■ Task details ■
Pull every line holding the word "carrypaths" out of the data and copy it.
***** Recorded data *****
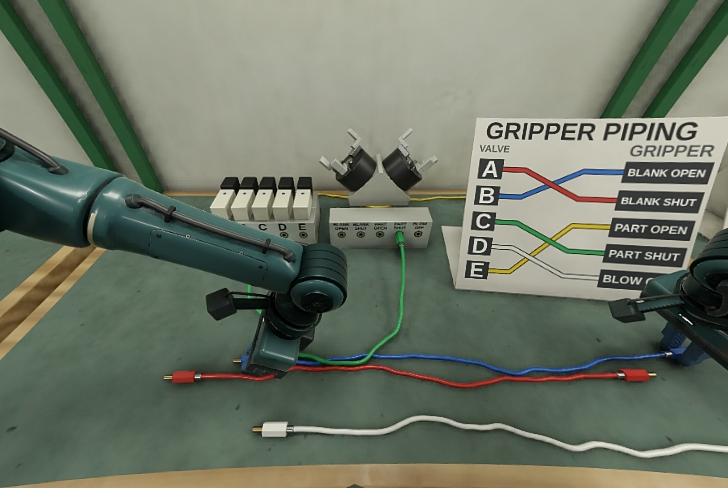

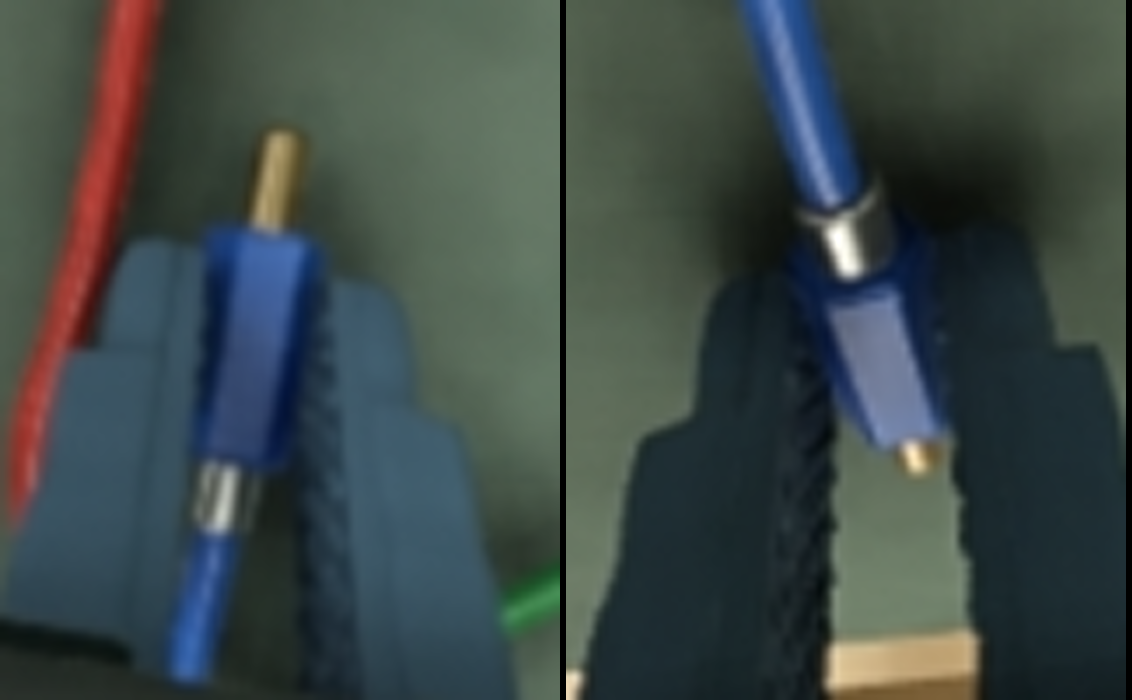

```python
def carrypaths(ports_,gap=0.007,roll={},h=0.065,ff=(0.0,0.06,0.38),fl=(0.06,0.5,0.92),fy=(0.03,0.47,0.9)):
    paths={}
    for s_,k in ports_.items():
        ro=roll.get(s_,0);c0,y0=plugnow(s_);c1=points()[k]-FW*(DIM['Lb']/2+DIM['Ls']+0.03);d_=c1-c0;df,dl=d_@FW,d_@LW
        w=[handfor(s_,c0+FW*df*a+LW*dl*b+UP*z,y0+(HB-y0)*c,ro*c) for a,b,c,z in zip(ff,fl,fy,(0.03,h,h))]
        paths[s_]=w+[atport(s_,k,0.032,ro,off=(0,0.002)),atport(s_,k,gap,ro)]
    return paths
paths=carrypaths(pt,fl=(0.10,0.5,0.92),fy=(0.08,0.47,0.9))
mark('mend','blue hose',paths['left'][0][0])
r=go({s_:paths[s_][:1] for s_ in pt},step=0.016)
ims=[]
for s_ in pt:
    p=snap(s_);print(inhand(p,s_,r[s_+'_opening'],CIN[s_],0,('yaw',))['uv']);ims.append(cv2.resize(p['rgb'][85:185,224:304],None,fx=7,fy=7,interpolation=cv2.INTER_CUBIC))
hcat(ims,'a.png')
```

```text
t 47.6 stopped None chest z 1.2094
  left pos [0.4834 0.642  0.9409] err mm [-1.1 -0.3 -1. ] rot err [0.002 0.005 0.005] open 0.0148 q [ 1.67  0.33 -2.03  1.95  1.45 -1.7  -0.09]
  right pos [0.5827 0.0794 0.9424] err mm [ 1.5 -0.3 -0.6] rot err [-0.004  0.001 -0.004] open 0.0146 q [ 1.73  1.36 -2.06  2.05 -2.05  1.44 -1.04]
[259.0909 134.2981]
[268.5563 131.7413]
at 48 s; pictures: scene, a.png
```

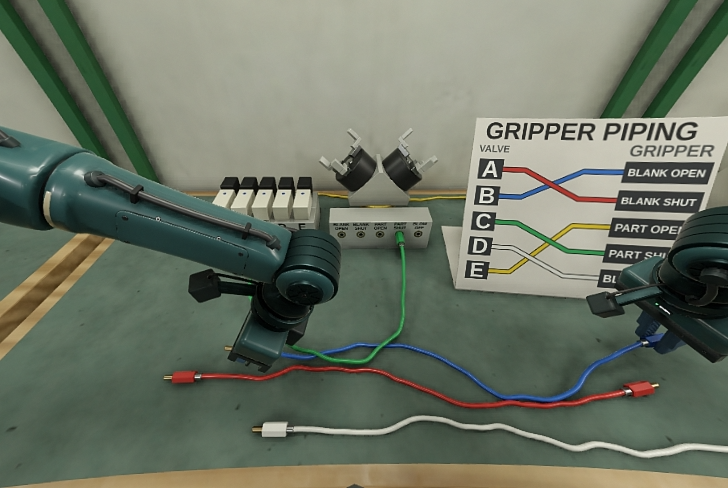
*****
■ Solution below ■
def carrypaths(ports_,gap=0.007,roll={},h=0.065,ff=(0.0,0.06,0.38),fl=(0.06,0.5,0.92),fy=(0.03,0.47,0.9)):
paths=carrypaths(pt,fl=(0.10,0.5,0.92),fy=(0.08,0.47,0.9))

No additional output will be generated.